Burma Top Weapons Buyer in a Decade Among Embargoed Countries
by -
Narinjara

Burma is the top weapons buyer among countries under arms embargoes around the world, according to a report of the Oxfam Aid Agency issued on Thursday.

2012-05-04__front041Burma bought $600 million worth of weapons between 2000 and 2010, the report said.

In the decade from 2000 to 2010, countries under arms embargoes have imported more than $2.2 billion worth of weapons, Oxfam said.

Iran and the Democratic Republic of Congo are second and third on the list. Iran purchased an estimated $574 million in weapons from 2007 to 2010, and the DRC spent $124 million from 2000 to 2002, the report said.

There have been 26 UN, regional, or multilateral arms embargoes in force during this period, the report said. The United Nations is to hold talks on a new arms trade treaty in July.

Oxfam’s report, “The Devil is in the Detail,” calls for tighter global rules and says that the global trade in consumer goods such as bananas, coffee, and cocoa, is more tightly regulated than the arms trade.

Oxfam said the illegal trade reinforces the case for “robust” and legally binding laws on the sale and transfer of arms.

Oxfam arms control campaigner Anna Macdonald said that the challenge is to ensure the new treaty is really strong. It must unambiguously stop arms transfers where they would fuel conflict, poverty, or human rights abuses.

“Existing arms embargoes are far to easy to break or ignore. The lack of international regulation means that states under embargo have been importing whatever weapons they choose with impunity.” she said.

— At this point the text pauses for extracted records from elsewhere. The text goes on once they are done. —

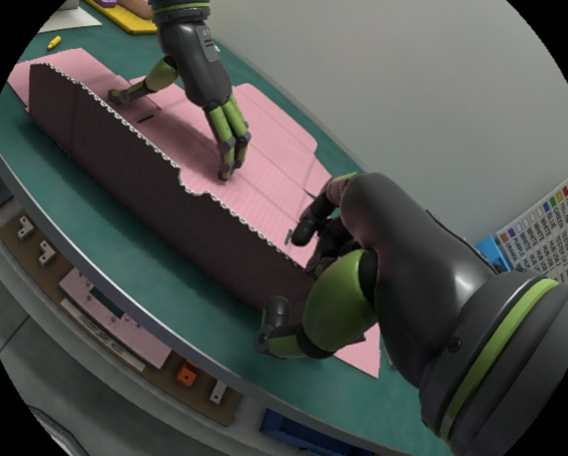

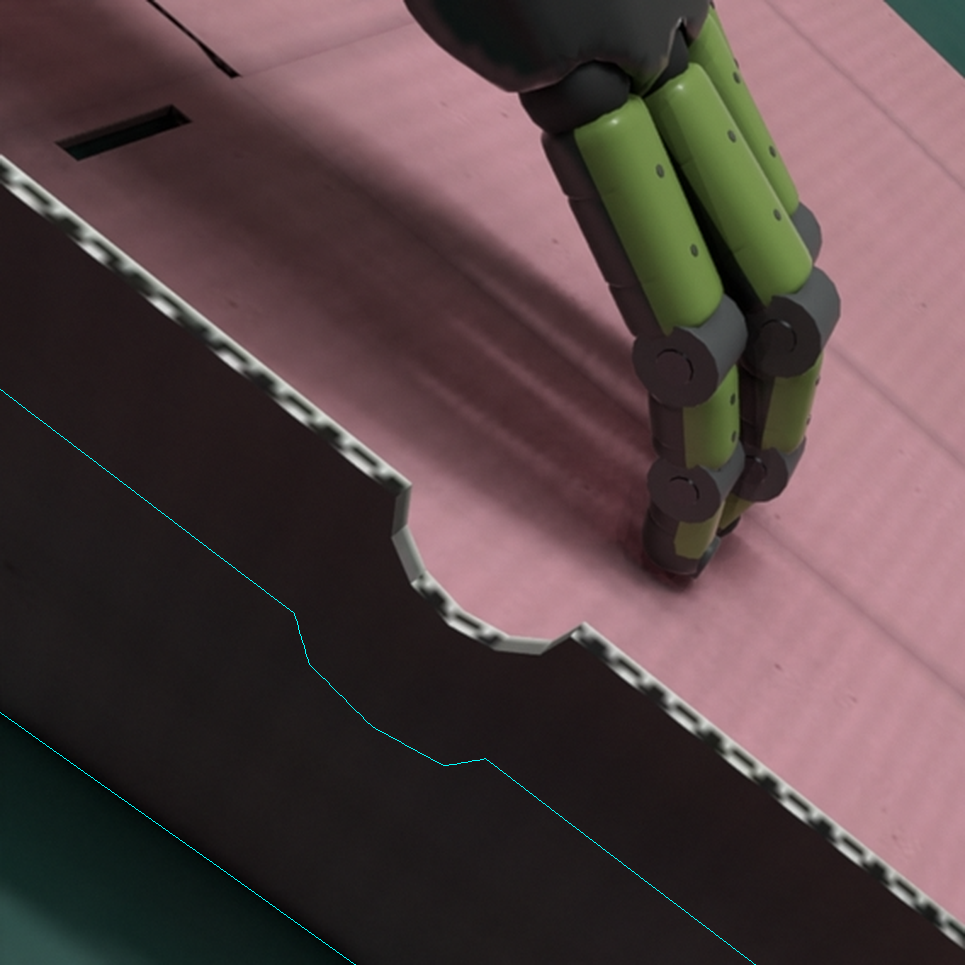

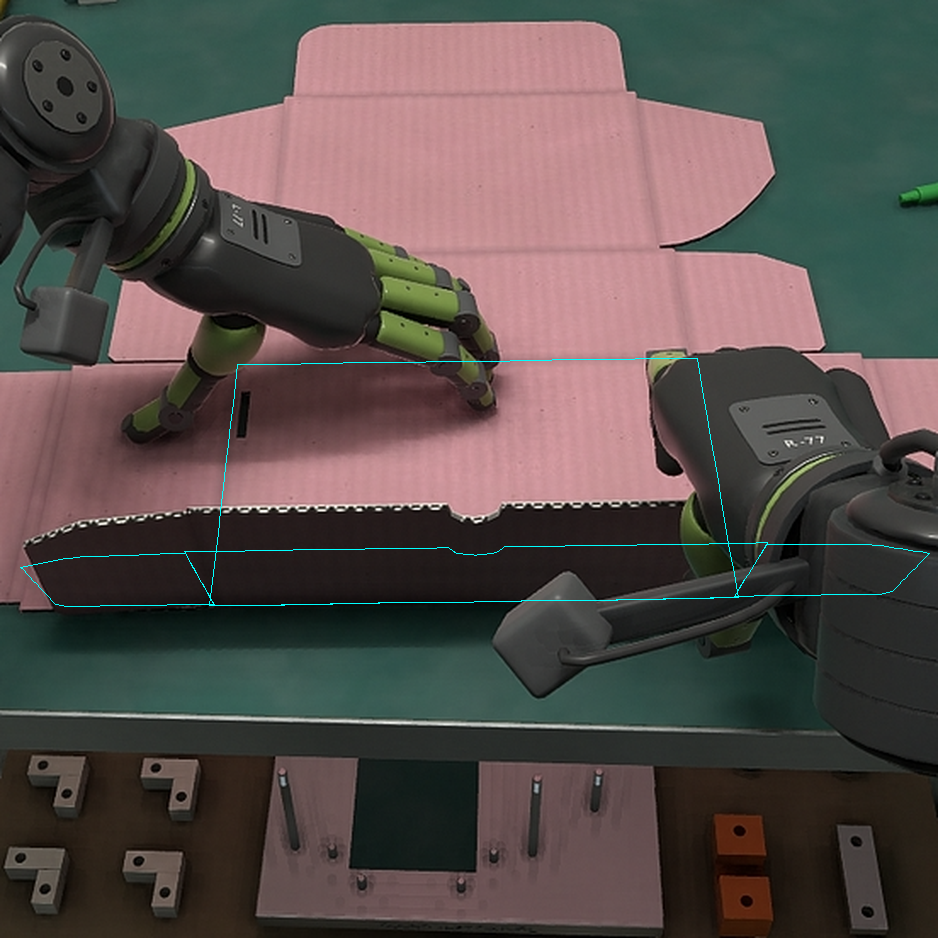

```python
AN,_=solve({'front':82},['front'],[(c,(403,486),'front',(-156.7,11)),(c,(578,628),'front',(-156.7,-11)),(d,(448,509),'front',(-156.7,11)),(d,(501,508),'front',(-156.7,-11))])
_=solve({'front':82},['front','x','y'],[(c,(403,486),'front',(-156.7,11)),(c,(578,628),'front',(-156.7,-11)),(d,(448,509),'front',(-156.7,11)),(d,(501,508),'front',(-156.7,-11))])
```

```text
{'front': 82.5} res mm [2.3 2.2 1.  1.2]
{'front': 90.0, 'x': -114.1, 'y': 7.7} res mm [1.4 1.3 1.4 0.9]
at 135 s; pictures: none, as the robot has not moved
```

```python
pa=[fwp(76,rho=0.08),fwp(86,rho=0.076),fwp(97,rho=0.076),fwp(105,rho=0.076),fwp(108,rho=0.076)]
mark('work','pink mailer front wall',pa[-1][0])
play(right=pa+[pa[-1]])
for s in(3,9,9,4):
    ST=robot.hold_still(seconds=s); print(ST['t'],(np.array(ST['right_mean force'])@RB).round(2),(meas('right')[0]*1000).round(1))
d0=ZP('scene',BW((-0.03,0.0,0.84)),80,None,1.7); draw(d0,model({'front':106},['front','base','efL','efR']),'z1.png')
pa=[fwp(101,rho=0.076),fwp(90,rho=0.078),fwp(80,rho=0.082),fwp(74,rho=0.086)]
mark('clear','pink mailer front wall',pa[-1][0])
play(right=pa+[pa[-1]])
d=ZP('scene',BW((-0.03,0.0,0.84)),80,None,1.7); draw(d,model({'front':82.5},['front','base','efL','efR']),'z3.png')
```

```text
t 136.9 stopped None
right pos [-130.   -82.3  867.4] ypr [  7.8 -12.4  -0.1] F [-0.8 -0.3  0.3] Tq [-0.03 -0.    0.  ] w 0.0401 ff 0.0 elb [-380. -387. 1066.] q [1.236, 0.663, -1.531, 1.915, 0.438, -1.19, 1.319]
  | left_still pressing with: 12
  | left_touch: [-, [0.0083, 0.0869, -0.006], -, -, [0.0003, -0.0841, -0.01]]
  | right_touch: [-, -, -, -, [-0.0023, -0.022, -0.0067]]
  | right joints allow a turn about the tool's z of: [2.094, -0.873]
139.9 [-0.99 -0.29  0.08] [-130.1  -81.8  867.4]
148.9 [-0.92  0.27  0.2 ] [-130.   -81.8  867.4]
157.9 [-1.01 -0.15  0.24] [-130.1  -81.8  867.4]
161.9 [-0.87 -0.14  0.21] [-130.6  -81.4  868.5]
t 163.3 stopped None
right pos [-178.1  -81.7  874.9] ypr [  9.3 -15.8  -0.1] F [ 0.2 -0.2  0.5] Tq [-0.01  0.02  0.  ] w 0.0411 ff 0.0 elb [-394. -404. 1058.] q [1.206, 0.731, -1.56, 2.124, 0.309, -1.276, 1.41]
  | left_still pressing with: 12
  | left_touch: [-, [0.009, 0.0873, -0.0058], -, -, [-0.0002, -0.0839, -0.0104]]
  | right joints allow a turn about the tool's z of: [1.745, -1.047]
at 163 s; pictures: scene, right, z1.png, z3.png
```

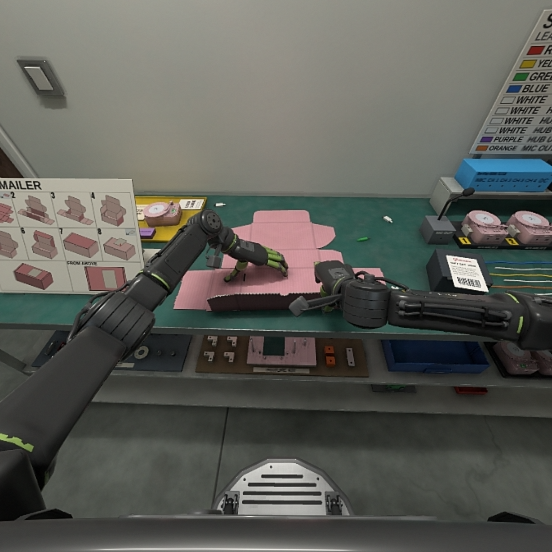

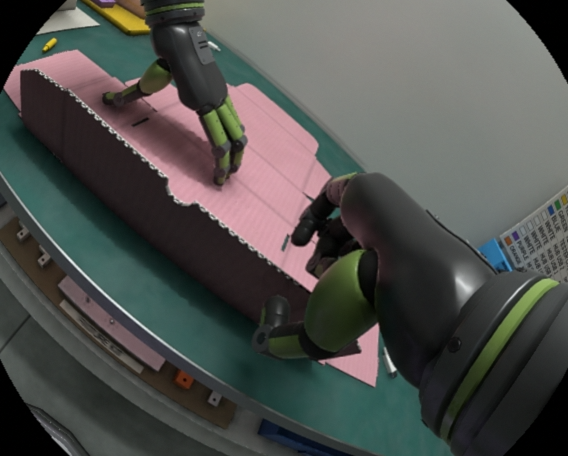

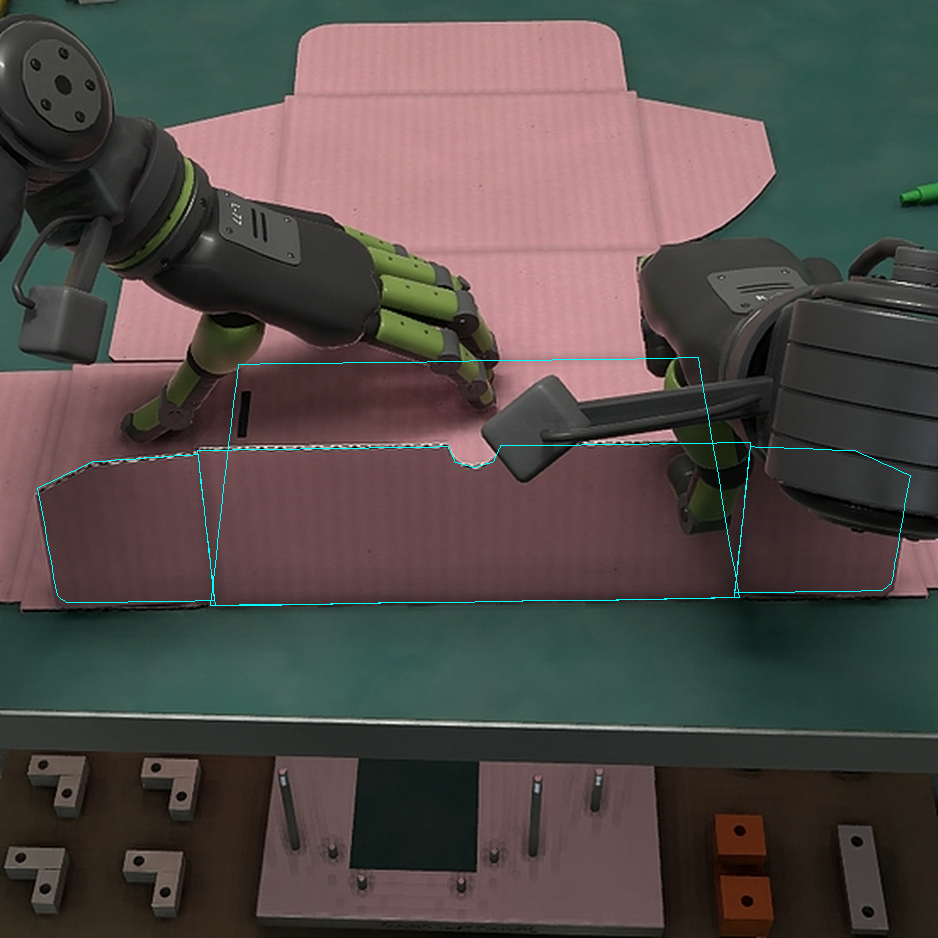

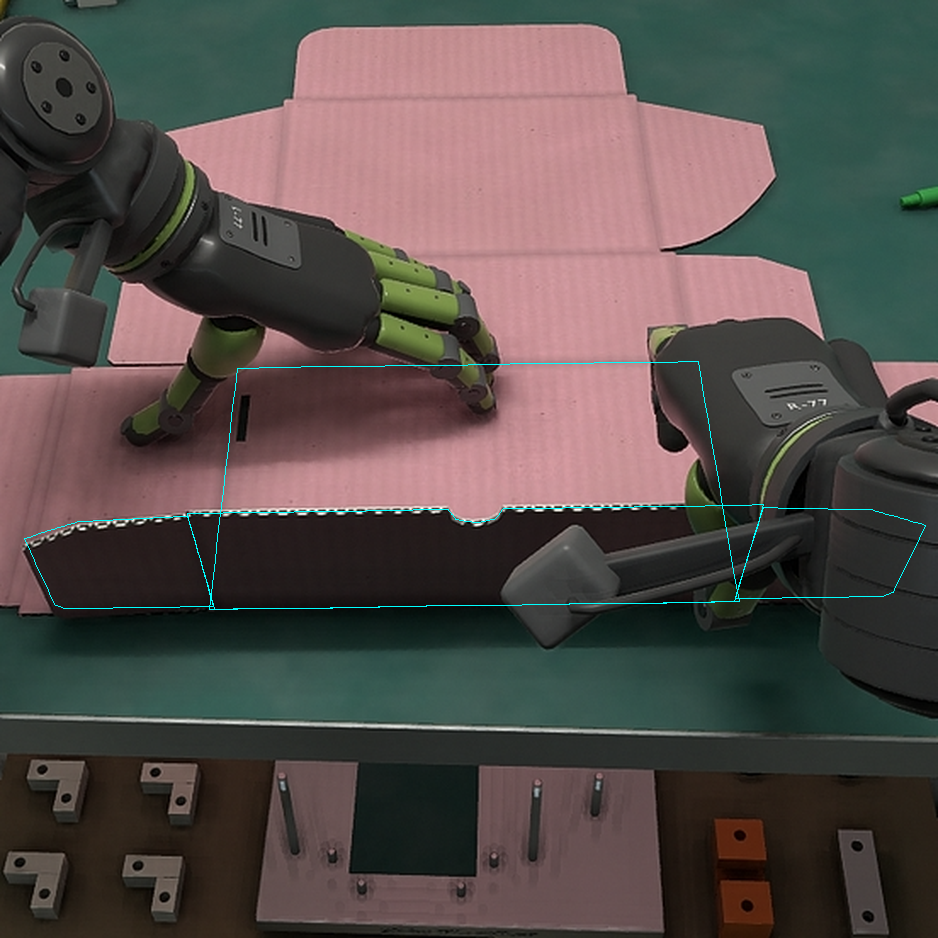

Oxfam said there is “an intricate patchwork of regional and sub-regional agreements, but this lacks structure and coherence, allowing states to continue importing and trading weapons despite the UN or other types of embargoes.”

Macdonald added, “How can the sale of bananas be more tightly controlled than the sale of machine guns? It just doesn’t make sense.”

The aid group said the proposed new arms trade treaty must block weapon transfer where there is a substantial risk they will be used to violate international human rights or humanitarian law, or undermine development.

“Our position is clear: a weak treaty would be worse than no treaty at all, as this would merely legitimise the existing flawed system,” said Macdonald.